Migliaia di case dignitose, a un prezzo sostenibile, in condizioni di sicurezza sono argomenti che possono arricchire la dialettica di Schlein & C. rispetto alla predilezione della destra di ideologizzare ogni questione (vedi l’ostilità al salario minimo) e frustrare iniziative che non rispondo al mantra di Meloni e delle destre: Dio, patria, famiglia. 

Conta poco che di fatto il primo sappia far bene da solo, senza bisogno che altri si arroghino il compito di farsene scudo; che la seconda si ammanti del tricolore salvo che se altri usano la bandiera come simbolo in difesa dell’unità del Paese contro l’autonomia leghista allora è una “provocazione” (se resiste nella “fiamma” già Msi, ora FdI, che sarà mai?); la terza sia proclamata a parole, poi si fanno i tagli dei nidi e dei servizi che dovrebbero rendere possibile alle madri la conciliazione tra lavoro e crescita dei figli.
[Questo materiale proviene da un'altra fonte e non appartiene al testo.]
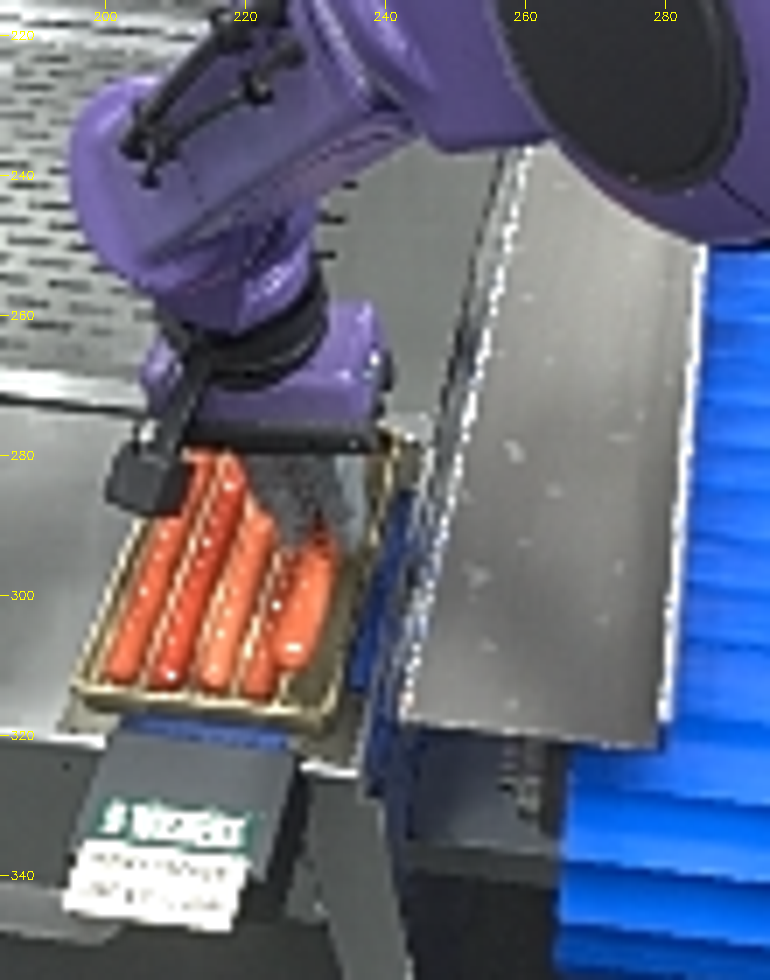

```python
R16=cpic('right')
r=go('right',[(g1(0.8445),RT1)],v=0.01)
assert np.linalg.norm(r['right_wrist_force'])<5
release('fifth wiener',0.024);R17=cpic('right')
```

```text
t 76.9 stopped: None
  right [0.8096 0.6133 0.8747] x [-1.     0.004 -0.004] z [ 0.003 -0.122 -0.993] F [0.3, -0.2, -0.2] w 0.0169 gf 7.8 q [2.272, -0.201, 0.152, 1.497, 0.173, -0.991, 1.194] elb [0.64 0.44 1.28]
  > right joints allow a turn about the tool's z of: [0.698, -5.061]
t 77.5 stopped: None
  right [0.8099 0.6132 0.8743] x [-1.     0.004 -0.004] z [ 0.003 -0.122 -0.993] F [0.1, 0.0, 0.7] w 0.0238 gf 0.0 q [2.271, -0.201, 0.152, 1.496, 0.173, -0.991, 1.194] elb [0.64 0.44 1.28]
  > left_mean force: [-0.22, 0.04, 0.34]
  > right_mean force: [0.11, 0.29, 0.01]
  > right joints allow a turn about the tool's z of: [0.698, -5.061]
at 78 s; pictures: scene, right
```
La casa è un passaggio obbligato per la lotta alle povertà. Come agisce la destra si è visto: drastica riduzione della platea di chi può usufruire di aiuti e mance sotto le elezioni, annunciando qualche euro in più, ma dopo. Le associazioni, da Caritas ad Acli, da Arci a Save the Children, dall’Anci hai Sindacati (non si capisce se anche la Cisl, oltre a Cgil e Uil) han dimostrato che gli interventi pubblici vanno in aiuto di una persona su tre dei quasi sei milioni di cittadine e cittadini, bambini in primis, che versano in povertà assoluta. Milano non fa eccezione. 
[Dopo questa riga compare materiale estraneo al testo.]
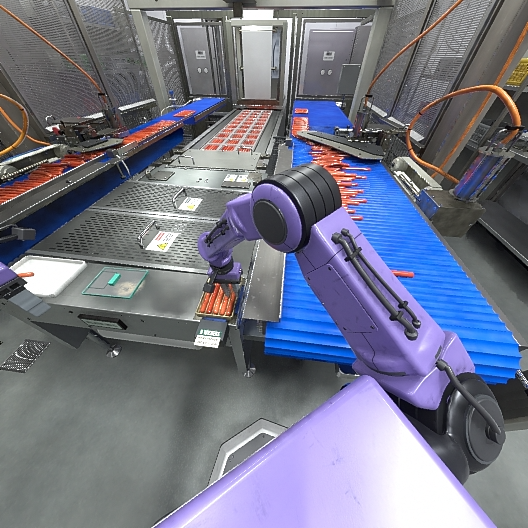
Il Comune lo sa bene anche se è molto timido nel rendere pubblici i dati e farci una battaglia (chi va più in conferenze stampa su tali argomenti? E poi: che visibilità dà una lotta alle povertà?). Anche dal punto di vista politico e partitico, forse, gli «esclusi» che poi diventano invisibili se non si fa qualcosa possono costituire argomento da centrosinistra con cui arricchire il bagaglio di Elly Schlein e di quelli che vorranno mettersi al suo fianco.

A dei rappresentanti istituzionali e politici che dopo il voto vogliono attivarsi forse potrà presto venire un aiuto da chi, rassegnato, non va neanche più a votare perché vede ai risultati che escono dalle urne non seguono linee di condotta e provvedimenti concreti. Fenomeno prevalentemente milanese, all’astensione si sommano infatti le lettere ai giornali. Questi, pubblicandole, in qualche modo salvano l’anima a sé stessi e alla città. Fanno eco ad aspetti dai media non affrontati con determinazione, in quanto il giornalismo d’inchiesta è pratica ormai rara. 
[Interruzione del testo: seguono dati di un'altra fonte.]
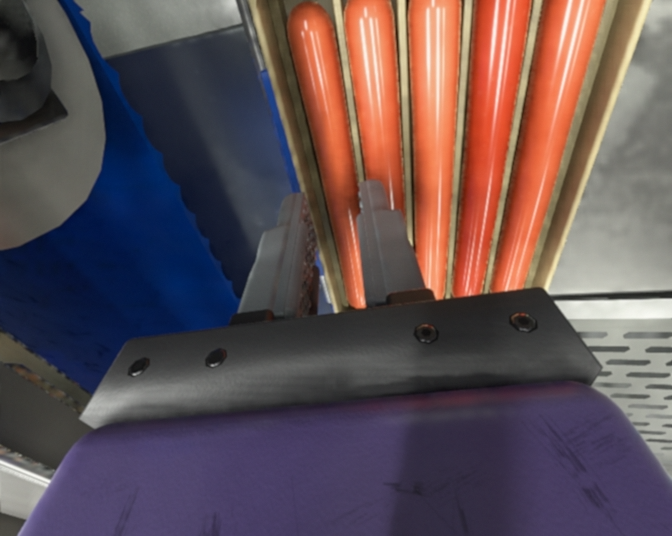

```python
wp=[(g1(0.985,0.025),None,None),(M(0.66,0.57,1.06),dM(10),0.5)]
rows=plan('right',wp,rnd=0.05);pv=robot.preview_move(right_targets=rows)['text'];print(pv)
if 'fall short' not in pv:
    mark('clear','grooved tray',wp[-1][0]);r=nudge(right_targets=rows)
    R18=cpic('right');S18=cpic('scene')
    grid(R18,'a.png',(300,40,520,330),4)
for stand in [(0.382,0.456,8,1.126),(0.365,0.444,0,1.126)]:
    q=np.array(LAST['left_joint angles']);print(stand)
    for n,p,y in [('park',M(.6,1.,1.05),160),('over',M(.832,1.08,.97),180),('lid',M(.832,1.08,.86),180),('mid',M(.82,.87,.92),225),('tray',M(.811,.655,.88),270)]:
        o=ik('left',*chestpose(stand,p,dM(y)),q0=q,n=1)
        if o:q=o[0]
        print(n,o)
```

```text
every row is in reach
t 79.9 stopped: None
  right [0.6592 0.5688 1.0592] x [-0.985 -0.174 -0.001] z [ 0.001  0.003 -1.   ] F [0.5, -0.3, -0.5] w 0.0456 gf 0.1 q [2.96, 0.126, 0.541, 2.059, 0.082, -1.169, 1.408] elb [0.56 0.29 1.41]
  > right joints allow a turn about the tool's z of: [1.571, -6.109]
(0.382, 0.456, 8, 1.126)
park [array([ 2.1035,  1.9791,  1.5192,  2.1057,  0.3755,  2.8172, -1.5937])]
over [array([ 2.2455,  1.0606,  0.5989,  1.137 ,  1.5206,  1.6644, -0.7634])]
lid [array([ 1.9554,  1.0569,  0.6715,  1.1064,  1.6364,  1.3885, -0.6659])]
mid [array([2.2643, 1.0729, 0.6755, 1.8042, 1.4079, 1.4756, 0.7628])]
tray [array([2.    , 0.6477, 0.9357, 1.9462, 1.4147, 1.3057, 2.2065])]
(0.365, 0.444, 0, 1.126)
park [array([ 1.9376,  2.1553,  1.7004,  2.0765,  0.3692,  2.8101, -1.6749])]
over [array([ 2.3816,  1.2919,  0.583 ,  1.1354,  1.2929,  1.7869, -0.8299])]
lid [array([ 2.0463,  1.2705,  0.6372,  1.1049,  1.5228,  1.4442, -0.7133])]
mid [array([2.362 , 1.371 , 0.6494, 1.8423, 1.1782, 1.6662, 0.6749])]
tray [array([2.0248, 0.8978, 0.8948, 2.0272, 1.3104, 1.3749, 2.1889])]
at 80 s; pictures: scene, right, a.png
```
Si parla in maniera ricorrente di: sporcizia; mezzi pubblici di superficie insufficienti e male organizzati; maleducazione diffusa; irriguardosità verso gli anziani; indisciplina di monopattini, biciclette, auto parcheggiate; impraticabilità di grande arteria (Buenos Aires; prossimamente Foppa): si crede che restringendo le carreggiate la gente lasci l’auto a casa, ciò non avviene, il traffico rallenta e inquina, ne fan le spese taxi e ambulanze; sanità sempre più difficile da raggiungere (beffa del decreto preelettorale del Governo sulle liste d’attesa senza un euro). 

A leggere tutti i giorni quei cahiers de doléances si ha il termometro di una situazione che non è proprio quella di «una città in salute»; almeno dal punto di vista psicologico, si prospetta un contenitore di infelicità della gente comune. Rispondere con iniziative ai disagi denunciati potrebbe essere un altro modo per far “qualcosa di sinistra”, comunque di diverso rispetto a una destra destra la cui leader per i giornali mostra d’aver l’orticaria, visto che preferisce imporre video spot sui social (che le tv devono riprendere) alle conferenze stampa. 

E la classe dirigente che la sostiene immagina la galera per i giornalisti o querele e azioni civili che al di là di quanto effettivamente riusciranno a portare nelle casse di singoli o del partito producono un chiaro effetto intimidatorio. Cioè l’opposto della democrazia nata dalla Resistenza al nazifascismo, dalla Costituzione, dalla Repubblica. Insomma un mondo ideale, culturale, umano, civile da cui Milano è sempre stata abitata. Ed ora? Che le sta accadendo?